«У нас гражданская свобода, — уверяет он, — может водвориться самая полная, полнее, чем где-либо в мире, в Европе или даже в Северной Америке, и именно на этом же адамантовом основании[13] она и созиждется. Не письменным листом утвердится, а созиждется лишь на детской любви народа к царю как к отцу, ибо детям можно многое такое позволить, что и немыслимо у других, у договорных народов, детям можно столь многое доверить и столь многое разрешить, как нигде еще не бывало видано, ибо не изменят дети отцу своему». «Да, нашему народу можно оказать доверие, ибо он достоин его. Позовите серые зипуны и спросите их самих об их нуждах, о том, чего им надо, и они скажут вам правду, и мы все, в первый раз, может быть, услышим настоящую правду».
Слова о серых зипунах — намек на земский собор. Говорят, Достоевский боялся, что цензура запретит эти слова. «Не пропустят — и все пропало», — восклицал он будто бы, в смертельной тревоге.

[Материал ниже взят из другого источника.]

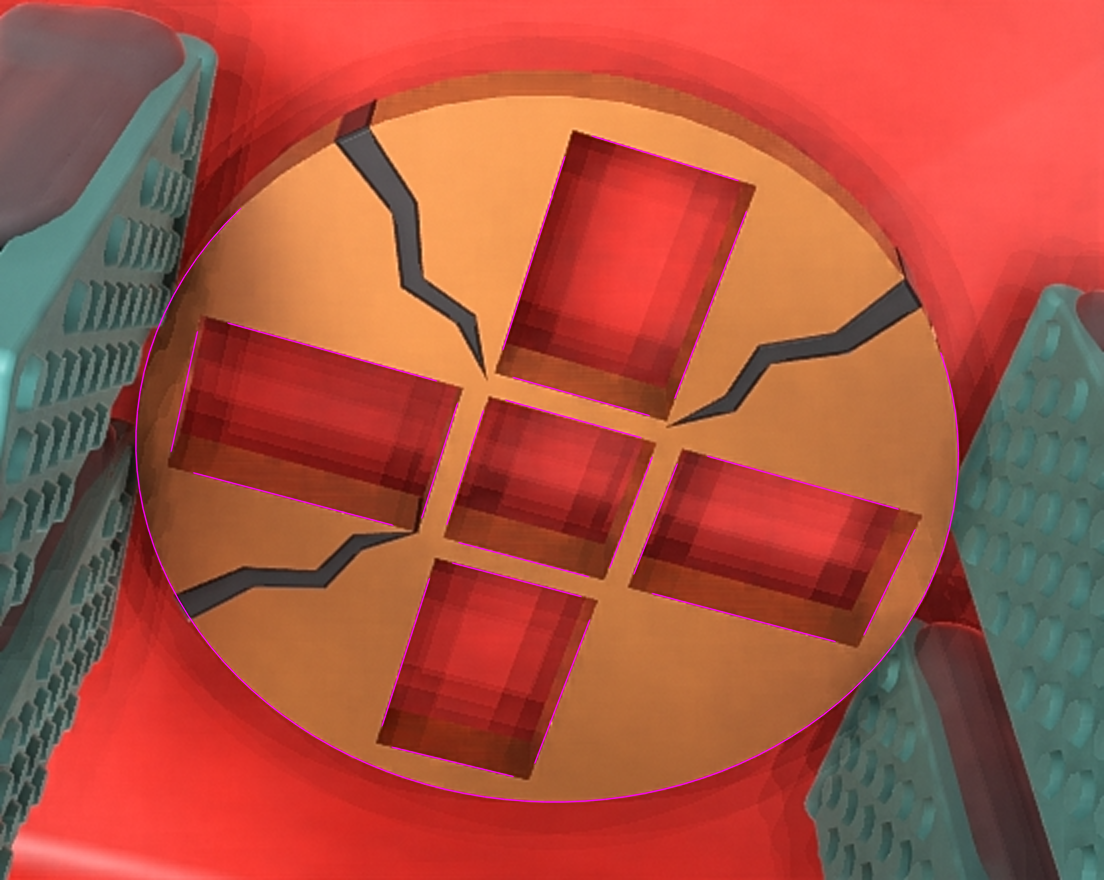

Пропустили, но это ничего не спасло. Кажется, впрочем, самим Достоевским чувствовалось что-то неладное в этих мыслях о доверии царя к народу, что-то похожее не столько на «адамантовое основание», сколько на ту бездну, над которой Медный всадник Россию «вздернул на дыбы».
«Я слуга царю. Еще больше буду слуга ему, когда он действительно поверит, что народ ему дети. Что-то очень уж долго не верит», — писал он в своей записной книжке за несколько дней до смерти.
Почему же так долго не верит и может ли вообще когда-нибудь поверить? — вот вопрос, который должен бы решить Достоевский, но не успел — умер. И только что он умер, грянуло 1 марта, первый громовой удар Великой русской революции. Четверть века эта гроза собиралась и разразилась, наконец, только теперь, накануне двадцатипятилетней тризны Достоевского.
Народ все ждал, когда-то царь поверит и, может быть, думал, как Достоевский: «что-то уж очень долго не верит». Народ не дождался царя: царь не пошел к народу, и тогда народ пошел к царю.
Девятого января 1905 года, в лице сотен тысяч русских рабочих, которые шли по петербургским улицам на площадь Зимнего Дворца, с детьми и женами, с образами и хоругвями, весь русский народ шел к царю своему, как дети к отцу, с верою в него, как в самого Христа Спасителя. «Такому ли народу отказать в доверии?» Казалось бы, стоило только ответить верой на веру — и совершилось бы чудо любви, чудо соединения царя с народом. Казалось бы так, по Достоевскому. Но, увы, мы знаем, что произошло и чем ответила власть народу, любовь отчая детской мольбе. Народоубийством, детоубийством. И в том вина — не какого-либо отдельного самодержца, а всего «православного самодержавия», всего «христианского государства», от Константина Великого до наших дней.
И лицо русской земли залито русской кровью. И под личиной Христа народ увидел лицо зверя.
«Зверь идет! Антихрист идет!» — если бы теперь снова, услышав этот вещий крик, Достоевский, как некогда маленький Федя, бросился к мужику Марею, то нашел ли бы у него защиту? И не оказался ли бы сам он, мужик Марей, то есть весь русский народ, в таком же беспомощном ужасе, как Достоевский, перед грядущим зверем?
Ибо что такое в своих последних религиозных и метафизических основах вера православного народа в православного царя? В самодержавие народ верит, как в последнее соединение крестьянства с христианством, правды о земле с правдой о небе: царь будто бы даст народу землю и установит правду Божию на земле, соединит человеческое с Божеским в богочеловеческое или человекобожеское, — это не решено, не отвечено и даже не спрошено. Но самая возможность такого вопроса указывает на опасность страшного соблазна и смешения в идее самодержавия: ведь ежели действительно русский царь призван соединить земное с небесным, человеческое с Божеским, значит, это соединение еще не совершилось во Христе пришедшем, в Богочеловеке, и русскому самодержцу предназначено исполнить то, чего будто бы не исполнил Христос; значит, русский царь, разумеется, не какой-либо пришедший, а грядущий царь, кесарь Третьего Рима, новой всемирной монархии и есть «русский Христос, еще миру неведомый», как и утверждает сам Достоевский: «Россия воскресит Европу русским Христом, еще миру неведомым». И по другой формуле: «Бог есть синтетическая личность народа», а «русский царь есть воплощение личности русского народа», выходит опять-таки, что «русский Бог», «русский Христос» есть русский царь. Но ведь это уже не христианство, а хлыстовство. От веры в Мессию народного, воплощенного в целом народе-богоносце, к вере во Христа, воплощенного в отдельном человеке-богоносце, в царе — то есть от жидовства к хлыстовству — таков путь Достоевского от православия к самодержавию.